Cuando corrió la voz de que la madre y la hermana de Pablo Escobar habían llegado, se las dejó pasar. Rodeadas de una escolta, se abrieron paso por entre hileras de coches en dirección a los destellos de las sirenas de la policía y de las ambulancias. Al aproximarse, las cámaras de televisión las enfocaron y un murmullo resonó entre los fisgones.
Hermilda cruzó la calle hasta llegar a un pequeño terreno cubierto de césped donde yacía el cuerpo de un hombre joven.
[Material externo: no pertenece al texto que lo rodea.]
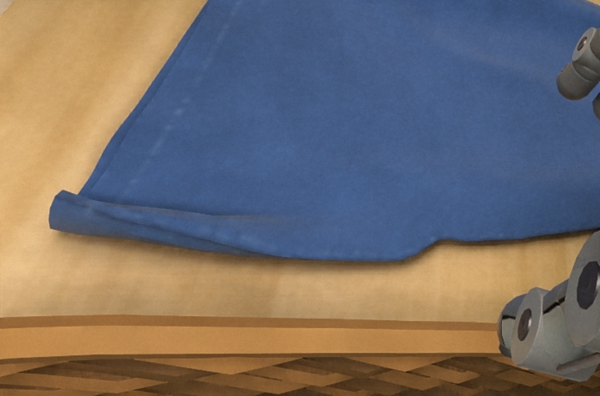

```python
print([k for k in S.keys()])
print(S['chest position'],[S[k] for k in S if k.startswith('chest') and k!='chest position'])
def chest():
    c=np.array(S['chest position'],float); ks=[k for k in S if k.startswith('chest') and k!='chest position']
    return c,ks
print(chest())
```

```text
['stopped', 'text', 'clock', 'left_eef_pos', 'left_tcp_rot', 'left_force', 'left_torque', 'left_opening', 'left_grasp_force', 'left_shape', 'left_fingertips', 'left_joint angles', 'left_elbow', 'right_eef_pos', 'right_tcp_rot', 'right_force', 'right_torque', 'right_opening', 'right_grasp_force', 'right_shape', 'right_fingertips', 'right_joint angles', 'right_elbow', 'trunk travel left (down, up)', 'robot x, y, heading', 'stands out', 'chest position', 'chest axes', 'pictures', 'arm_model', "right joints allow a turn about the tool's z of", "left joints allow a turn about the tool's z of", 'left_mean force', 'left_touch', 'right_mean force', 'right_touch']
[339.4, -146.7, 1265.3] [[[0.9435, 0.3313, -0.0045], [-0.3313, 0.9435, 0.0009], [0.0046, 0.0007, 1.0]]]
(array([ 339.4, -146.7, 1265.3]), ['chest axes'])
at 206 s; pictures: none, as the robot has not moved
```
En medio de la frente tenía un agujero de bala y sus ojos nebulosos habían perdido el brillo y miraban al cielo sin expresión.
—¡Estúpidos! —gritó Hermilda mientras comenzaba a reírse abiertamente de la policía—. ¡Estúpidos! ¡Éste no es mi hijo, éste no es Pablo Escobar! ¡Habéis matado a otro hombre!
Los soldados indicaron a las mujeres que se hicieran a un lado, y entonces, desde el tejado del garaje, bajaron un cuerpo sujeto a una camilla con correas: un hombre gordo, descalzo, con pantalones arremangados y un polo azul, y cuya cara redonda estaba hinchada y sanguinolenta. Tenía una barba espesa y un extraño y pequeño bigote cuadrado con los extremos afeitados, como el de Adolf Hitler.